我故作镇定,但嗓音却是很明显的变得低沉,想要抬起胳膊摇摇手,但感觉上却像是少了些什么一样,让我并没有做出这个动作。
转头一看才发现,我的左臂空荡荡的,只有空空的衣袖,却没有衣袖里面的胳膊。
“吴老您应该是累了吧?跟孩子们说了这么多,您辛苦了。”
年轻女子将我慢慢搀扶起来,之前觉得是多此一举的动作,如今却像是十分必要一样,双腿软绵绵的,发力很慢,几乎是使不上劲,右手的拐杖理所应当的出现在手中,好似游戏中的初始道具,没有就不行。
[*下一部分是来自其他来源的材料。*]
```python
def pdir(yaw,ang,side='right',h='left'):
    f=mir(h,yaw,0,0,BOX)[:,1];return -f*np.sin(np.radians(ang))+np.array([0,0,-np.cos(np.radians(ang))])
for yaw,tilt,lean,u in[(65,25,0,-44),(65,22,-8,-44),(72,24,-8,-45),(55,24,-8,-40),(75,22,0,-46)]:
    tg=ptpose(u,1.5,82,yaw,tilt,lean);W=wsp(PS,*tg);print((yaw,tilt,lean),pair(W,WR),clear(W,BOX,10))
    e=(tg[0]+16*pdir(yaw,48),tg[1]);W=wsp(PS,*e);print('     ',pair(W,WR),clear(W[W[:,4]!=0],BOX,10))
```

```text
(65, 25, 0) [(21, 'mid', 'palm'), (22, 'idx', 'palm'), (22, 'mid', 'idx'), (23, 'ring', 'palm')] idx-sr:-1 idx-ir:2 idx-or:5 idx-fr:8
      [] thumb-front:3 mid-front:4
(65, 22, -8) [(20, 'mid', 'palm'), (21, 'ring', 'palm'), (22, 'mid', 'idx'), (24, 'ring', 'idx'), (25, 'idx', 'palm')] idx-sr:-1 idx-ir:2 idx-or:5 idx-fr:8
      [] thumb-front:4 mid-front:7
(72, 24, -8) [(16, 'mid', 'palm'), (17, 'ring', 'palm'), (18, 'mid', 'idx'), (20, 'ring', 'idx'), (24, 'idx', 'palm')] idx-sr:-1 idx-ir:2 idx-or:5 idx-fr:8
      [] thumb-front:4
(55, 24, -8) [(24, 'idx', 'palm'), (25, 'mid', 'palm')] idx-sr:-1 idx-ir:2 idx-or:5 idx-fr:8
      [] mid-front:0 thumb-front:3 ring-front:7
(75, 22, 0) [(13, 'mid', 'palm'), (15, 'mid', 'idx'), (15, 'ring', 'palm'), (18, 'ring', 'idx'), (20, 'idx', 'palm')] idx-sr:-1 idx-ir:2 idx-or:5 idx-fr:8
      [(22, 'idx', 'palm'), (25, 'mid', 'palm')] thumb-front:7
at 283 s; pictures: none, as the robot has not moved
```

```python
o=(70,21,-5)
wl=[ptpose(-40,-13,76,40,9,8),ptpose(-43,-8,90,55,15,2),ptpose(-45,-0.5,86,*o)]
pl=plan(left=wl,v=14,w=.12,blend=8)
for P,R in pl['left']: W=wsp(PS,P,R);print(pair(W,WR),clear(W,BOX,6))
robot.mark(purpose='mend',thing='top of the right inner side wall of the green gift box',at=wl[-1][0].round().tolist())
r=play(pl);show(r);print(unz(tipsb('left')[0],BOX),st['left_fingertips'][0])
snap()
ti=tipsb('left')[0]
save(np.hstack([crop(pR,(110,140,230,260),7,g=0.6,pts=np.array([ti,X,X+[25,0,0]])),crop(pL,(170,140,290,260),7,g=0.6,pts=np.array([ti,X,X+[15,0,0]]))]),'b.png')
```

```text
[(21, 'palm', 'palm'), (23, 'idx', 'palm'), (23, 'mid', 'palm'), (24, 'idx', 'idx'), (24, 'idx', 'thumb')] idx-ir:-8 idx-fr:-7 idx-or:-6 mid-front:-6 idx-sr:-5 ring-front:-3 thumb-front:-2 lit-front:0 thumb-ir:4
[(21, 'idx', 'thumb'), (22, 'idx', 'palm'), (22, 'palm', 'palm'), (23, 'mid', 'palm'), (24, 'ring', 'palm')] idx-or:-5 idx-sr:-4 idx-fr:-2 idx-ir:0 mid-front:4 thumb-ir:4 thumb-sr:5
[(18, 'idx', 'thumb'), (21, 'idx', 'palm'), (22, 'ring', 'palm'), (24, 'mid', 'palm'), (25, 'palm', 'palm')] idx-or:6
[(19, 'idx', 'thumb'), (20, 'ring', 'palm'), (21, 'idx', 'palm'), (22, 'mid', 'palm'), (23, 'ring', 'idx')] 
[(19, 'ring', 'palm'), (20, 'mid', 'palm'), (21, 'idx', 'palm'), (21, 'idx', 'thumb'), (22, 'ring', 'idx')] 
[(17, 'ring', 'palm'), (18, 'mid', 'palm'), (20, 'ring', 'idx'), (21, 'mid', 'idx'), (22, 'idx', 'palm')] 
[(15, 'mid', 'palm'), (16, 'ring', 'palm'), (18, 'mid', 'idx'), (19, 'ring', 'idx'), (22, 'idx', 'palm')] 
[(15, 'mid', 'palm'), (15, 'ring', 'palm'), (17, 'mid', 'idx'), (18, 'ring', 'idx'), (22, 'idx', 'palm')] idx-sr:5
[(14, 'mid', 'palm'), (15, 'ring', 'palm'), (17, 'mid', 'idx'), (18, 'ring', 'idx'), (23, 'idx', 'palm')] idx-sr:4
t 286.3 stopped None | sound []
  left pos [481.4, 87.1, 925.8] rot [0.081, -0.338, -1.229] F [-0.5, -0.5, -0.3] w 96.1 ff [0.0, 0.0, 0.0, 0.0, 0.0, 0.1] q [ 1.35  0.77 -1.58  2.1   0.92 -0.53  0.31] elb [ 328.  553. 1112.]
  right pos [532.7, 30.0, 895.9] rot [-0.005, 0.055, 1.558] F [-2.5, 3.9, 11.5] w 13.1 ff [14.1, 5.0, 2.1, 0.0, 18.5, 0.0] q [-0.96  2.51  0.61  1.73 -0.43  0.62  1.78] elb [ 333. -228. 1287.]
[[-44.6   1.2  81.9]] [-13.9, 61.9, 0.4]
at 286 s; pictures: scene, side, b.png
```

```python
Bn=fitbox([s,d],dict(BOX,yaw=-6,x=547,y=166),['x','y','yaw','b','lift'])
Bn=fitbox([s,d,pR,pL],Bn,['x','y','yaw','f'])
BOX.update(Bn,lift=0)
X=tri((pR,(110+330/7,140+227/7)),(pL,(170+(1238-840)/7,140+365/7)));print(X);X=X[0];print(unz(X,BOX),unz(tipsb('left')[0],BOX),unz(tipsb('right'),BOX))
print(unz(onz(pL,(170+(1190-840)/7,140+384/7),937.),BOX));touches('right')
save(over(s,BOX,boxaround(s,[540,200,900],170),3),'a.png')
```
女子走到讲台前:“那么,大家用掌声来感谢老兵吴爷爷为大家讲述的战争故事!”
下面的孩子们掌声稀稀松松的,有些孩子甚至根本就没有抬起手的打算,两只眼睛只对手上的手机感兴趣,在讲台上一眼望去十分清楚,竖着单手拿手机的;横着双手拿手机的;还有些趴在桌子上睡觉;零星几个人面无表情,呆呆地鼓着掌,完全不知道他们在想些什么。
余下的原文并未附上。